Todo empezó en la mañana del 29 de Octubre de 1933, en el teatro
de la Comedia de la calle del Príncipe, de Madrid. Su
propietario lo había cedido gratuitamente para que en él se
celebrara un acto político de afirmación nacional, presidido
por Narciso Martínez Cabezas, en el que intervendrían por
este orden: Alfonso García Valdecasas, conocido por su
preparación jurídica y tendencias conservadoras, Julio Ruiz
de Alda -uno
de los compañeros de Ramón Franco en el vuelo transoceánico
del Plus Ultra-
y José Antonio Primo de Rivera, el mayor de los hijos del
General Don Miguel Primo de Rivera y Orbaneja que, entre 1923
y 1930 presidió un Directorio, primero militar y luego civil,
conocido comúnmente como Dictadura.
El discurso de José Antonio fue una pieza oratoria magnífica, capaz de
despertar el entusiasmo de quienes estuviesen dispuestos a
captar la riqueza y densidad de su pensamiento. Dicho discurso
contenía un planteamiento sorprendente e inesperado para
muchas de las casi tres mil personas que llenaban por completo
el aforo del local, ya que en vísperas electorales, y
figurando Primo de Rivera como candidato independiente dentro
de listas del bloque de derechas para la circunscripción de Cádiz,
podía esperarse que el acto de afirmación nacional fuese
planteado por él dentro de la línea de propaganda de la
derecha conservadora. Pero el joven abogado, que acababa de
cumplir treinta años de edad, no hizo la menor concesión en
tal sentido: habló de la unidad de España, de la justicia
social, de la libertad profundad, tan distinta de la vana
palabrería liberal, rechazó abiertamente el sistema
capitalista tanto como el socialista.
Entre los asistentes figuraba el dirigente de las JONS (Juntas de Ofensiva
Nacional Sindicalista) Ramiro Ledesma Ramos, que
ocupaba un palco por expresa invitación de José Antonio, así
como Pilar y Carmen Primo de Rivera, hermanas del orador, sus
primas Inés y Dolores, y una amiga de ellas, Luisa María
Aramburu, las cuales se sintieron inmediatamente captadas por
aquel discurso: en medio de la gris opacidad que dominaba el
ambiente político, las palabras de José Antonio restallaban
luminosas y coloristas, llenas sobre todo de sentido poético.
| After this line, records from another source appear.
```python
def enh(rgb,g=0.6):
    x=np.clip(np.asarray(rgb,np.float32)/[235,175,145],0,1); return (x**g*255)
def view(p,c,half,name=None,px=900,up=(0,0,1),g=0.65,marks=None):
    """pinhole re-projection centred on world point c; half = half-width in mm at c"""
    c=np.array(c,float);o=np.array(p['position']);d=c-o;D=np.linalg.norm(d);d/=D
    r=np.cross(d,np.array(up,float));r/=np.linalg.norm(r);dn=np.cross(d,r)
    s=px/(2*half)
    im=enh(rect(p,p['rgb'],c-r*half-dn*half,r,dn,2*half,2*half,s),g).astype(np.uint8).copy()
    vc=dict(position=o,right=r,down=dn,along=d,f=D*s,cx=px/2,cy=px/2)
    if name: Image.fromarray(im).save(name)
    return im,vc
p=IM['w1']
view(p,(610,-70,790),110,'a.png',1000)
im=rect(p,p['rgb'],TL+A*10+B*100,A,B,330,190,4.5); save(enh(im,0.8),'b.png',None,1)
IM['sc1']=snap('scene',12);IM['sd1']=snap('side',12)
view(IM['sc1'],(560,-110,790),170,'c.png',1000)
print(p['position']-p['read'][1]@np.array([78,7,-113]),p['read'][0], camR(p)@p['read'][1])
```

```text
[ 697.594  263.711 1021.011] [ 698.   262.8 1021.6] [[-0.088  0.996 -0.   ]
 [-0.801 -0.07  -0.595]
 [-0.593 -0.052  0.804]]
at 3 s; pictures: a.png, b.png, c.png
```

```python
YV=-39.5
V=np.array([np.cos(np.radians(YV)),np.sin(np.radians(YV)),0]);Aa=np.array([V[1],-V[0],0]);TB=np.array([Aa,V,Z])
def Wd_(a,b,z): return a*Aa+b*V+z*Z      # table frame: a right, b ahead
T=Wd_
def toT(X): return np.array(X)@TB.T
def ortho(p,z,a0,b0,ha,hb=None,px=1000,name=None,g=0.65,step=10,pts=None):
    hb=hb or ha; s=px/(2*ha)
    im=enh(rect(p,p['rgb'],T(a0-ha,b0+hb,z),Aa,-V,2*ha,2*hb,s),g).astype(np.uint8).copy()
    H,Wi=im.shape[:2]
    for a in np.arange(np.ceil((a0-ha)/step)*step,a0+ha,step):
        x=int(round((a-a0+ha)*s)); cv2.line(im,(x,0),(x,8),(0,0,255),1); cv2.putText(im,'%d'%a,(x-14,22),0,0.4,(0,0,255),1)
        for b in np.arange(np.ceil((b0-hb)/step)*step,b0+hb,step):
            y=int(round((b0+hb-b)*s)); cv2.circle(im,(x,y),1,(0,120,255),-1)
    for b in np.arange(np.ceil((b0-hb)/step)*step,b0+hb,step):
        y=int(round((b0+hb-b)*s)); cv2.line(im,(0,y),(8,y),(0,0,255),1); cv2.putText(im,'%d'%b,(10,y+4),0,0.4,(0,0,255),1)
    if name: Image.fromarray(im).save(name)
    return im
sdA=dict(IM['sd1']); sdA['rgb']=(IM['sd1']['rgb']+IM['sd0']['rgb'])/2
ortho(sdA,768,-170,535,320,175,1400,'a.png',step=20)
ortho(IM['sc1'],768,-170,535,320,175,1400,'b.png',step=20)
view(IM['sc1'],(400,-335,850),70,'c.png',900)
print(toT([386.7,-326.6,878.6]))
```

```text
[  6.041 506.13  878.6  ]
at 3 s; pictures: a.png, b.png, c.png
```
Cuando el 2 de Noviembre, como consecuencia inmediata del discurso,
se fundó Falange Española, las cinco acudieron a
inscribirse, sin vacilar, pero se las rechazó: siendo
mujeres, y todavía muy jóvenes, no parecía que tuviesen
cabida en el Movimiento antipartido como José Antonio lo
concebía, grupo para una lucha tensa. Fueron informadas de
que podían afiliarse al SEU.
El 6 de noviembre de 1933, Manolo Valdés, estudiante de
arquitectura y campeón nacional de natación, presentaba ante
el Ministerio de Gobernación los estatutos del SEU (Sindicato
Español Universitario). Pilar, Inés y Dolores se
inscribieron, encontrándose con otras dos muchachas,
estudiantes universitarias, Justina Rodríguez de Viguri y
Mercedes Fórmica, que llegaría, años más tarde, a
convertirse en una importante escritora. De este modo tan
simple, nació la Sección Femenina. Pocas veces se ha
producido una identificación tan completa entre una persona y
su obra como en el caso de Pilar Primo de Rivera y la
organización de mujeres falangistas. Ella misma explicó cómo
en aquella mañana del 29 de Octubre de 1933, “tomé la
decisión de entregarme a Falange con todas mis
fuerzas”.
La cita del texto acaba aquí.